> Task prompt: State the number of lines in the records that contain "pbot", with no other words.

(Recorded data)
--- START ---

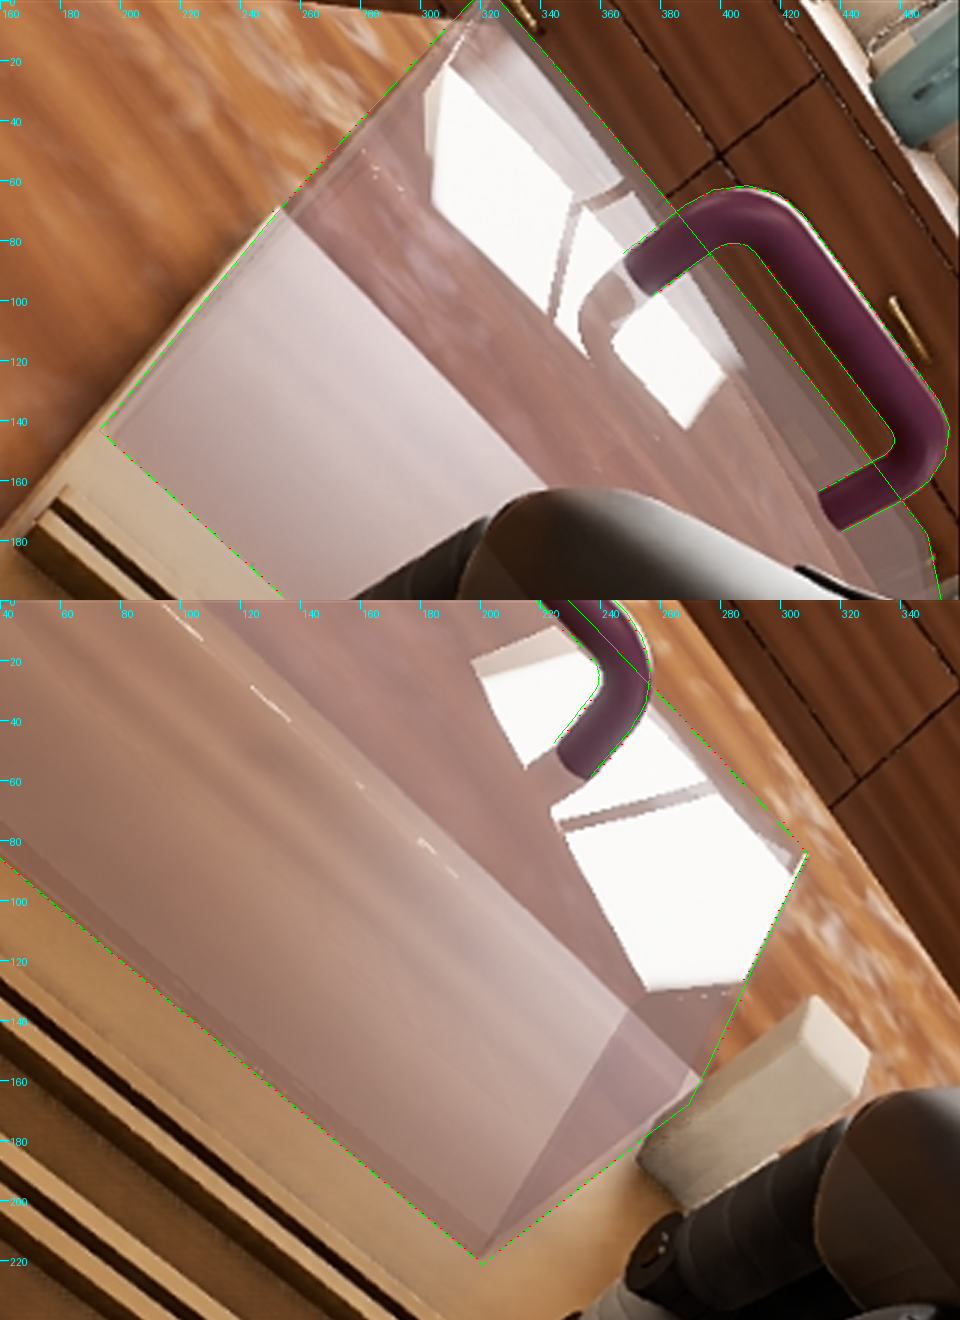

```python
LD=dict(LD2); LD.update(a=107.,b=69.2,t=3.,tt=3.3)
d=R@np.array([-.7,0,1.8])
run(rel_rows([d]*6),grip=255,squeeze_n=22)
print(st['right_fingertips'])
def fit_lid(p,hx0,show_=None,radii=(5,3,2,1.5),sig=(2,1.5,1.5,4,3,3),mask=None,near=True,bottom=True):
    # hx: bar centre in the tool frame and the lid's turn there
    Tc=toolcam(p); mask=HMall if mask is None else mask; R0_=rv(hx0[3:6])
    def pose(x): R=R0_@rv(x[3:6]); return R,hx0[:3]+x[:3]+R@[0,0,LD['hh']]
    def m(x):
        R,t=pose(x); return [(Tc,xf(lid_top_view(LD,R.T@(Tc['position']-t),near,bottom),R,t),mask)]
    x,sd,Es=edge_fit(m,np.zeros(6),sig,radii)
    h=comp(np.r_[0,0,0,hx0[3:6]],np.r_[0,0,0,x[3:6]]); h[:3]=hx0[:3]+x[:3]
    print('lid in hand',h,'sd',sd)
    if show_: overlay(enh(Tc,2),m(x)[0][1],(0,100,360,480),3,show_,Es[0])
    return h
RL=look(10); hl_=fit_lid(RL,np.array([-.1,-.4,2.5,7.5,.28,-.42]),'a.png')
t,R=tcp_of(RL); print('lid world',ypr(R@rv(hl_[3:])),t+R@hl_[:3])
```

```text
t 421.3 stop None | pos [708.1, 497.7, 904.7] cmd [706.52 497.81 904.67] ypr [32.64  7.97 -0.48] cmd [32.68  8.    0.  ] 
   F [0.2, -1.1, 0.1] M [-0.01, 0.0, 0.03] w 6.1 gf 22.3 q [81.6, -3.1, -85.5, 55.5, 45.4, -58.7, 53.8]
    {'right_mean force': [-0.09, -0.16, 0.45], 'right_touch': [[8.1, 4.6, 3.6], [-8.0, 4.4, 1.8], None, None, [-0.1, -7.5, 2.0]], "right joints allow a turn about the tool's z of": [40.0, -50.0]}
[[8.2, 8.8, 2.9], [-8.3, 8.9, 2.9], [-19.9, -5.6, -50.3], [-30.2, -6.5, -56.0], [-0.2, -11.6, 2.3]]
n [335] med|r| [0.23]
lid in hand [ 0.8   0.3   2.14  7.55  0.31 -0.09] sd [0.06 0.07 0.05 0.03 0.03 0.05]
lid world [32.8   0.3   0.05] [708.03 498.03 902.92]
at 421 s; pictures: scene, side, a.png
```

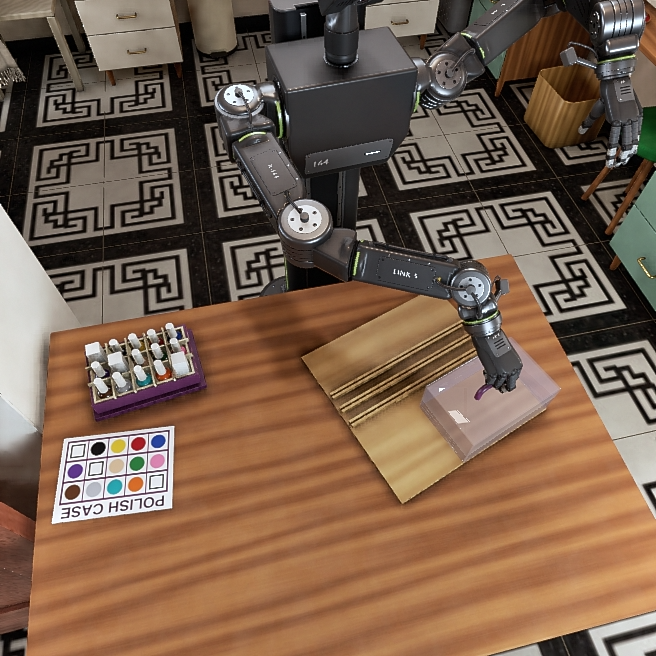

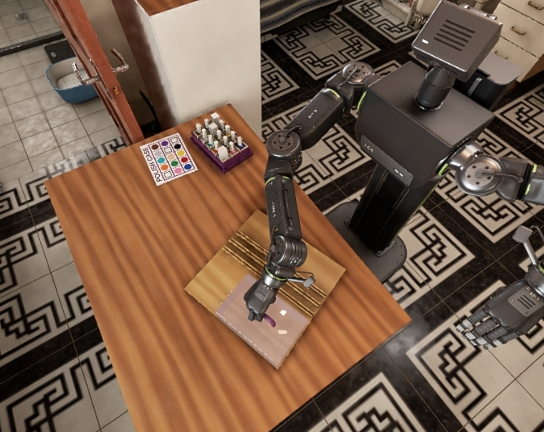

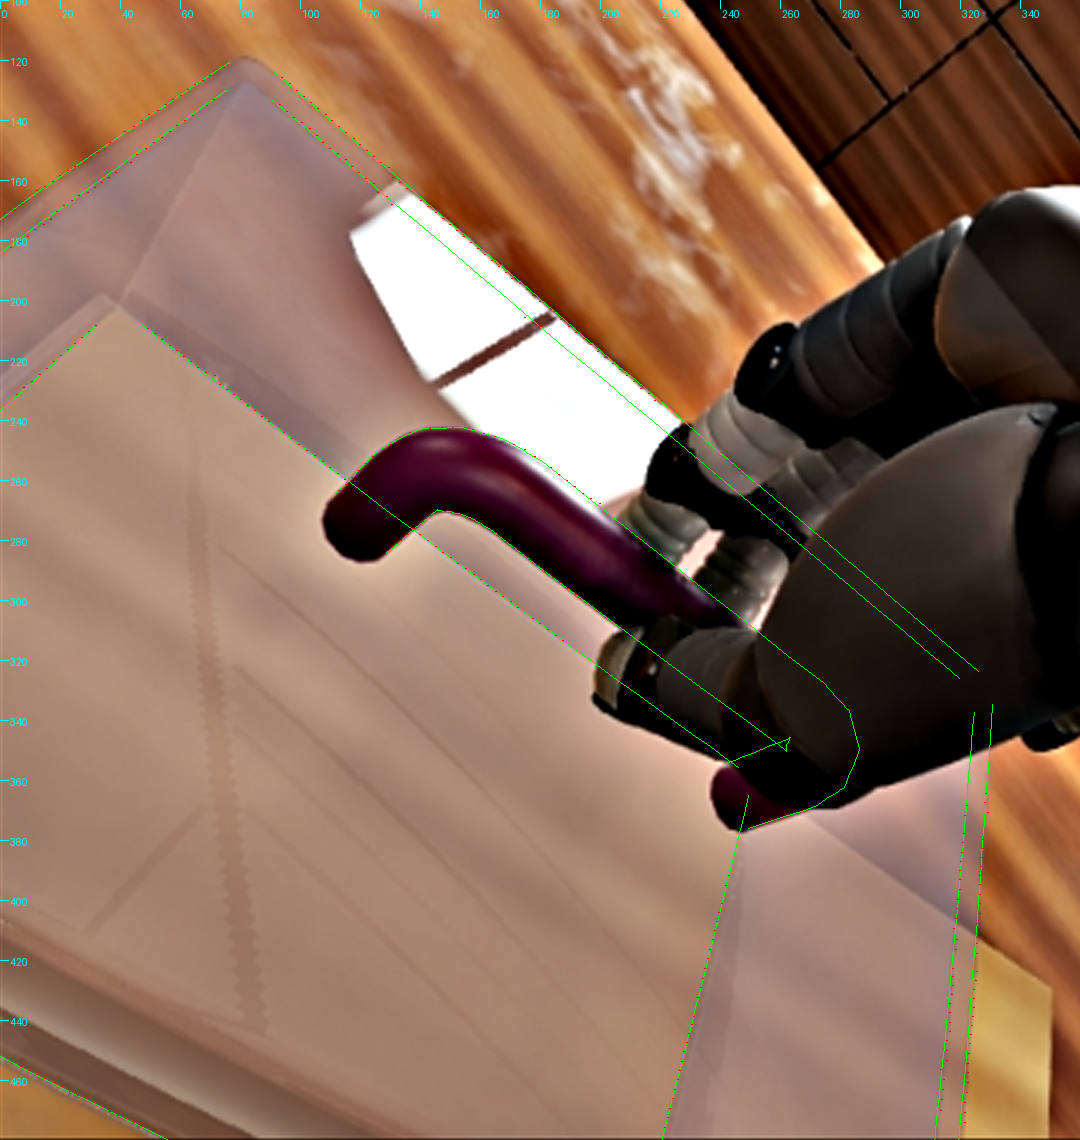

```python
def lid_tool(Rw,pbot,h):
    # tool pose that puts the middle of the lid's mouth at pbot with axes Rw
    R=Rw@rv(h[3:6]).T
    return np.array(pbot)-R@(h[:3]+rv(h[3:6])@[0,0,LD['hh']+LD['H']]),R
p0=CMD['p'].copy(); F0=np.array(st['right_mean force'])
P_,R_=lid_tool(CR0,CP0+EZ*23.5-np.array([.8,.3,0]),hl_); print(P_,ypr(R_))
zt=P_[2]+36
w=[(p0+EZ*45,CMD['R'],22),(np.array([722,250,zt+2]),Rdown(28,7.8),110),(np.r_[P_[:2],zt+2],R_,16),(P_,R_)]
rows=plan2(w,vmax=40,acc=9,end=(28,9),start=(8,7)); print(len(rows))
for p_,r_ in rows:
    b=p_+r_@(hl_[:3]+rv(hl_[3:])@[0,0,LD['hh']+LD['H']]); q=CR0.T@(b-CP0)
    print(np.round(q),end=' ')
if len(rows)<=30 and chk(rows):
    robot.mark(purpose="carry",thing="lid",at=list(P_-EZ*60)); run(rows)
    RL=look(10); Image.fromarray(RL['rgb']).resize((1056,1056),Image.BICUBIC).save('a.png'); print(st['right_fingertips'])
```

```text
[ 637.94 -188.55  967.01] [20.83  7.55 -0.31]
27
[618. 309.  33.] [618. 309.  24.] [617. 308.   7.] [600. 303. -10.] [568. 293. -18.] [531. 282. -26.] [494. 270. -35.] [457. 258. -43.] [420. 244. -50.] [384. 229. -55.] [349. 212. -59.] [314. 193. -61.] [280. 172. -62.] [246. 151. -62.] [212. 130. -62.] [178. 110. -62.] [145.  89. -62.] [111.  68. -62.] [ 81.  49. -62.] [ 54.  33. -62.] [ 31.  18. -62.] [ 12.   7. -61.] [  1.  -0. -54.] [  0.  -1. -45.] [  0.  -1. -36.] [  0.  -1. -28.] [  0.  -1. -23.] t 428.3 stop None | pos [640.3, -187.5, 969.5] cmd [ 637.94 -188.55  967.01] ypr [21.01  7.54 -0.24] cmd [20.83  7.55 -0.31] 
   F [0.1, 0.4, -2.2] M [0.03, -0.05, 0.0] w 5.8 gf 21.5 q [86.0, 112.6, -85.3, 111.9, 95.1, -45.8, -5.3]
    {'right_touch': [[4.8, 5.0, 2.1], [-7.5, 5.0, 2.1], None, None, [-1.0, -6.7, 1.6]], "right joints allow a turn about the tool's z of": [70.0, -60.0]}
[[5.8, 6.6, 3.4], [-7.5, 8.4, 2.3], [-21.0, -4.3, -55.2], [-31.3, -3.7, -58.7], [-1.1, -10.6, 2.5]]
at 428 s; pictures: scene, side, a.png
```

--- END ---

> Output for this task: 3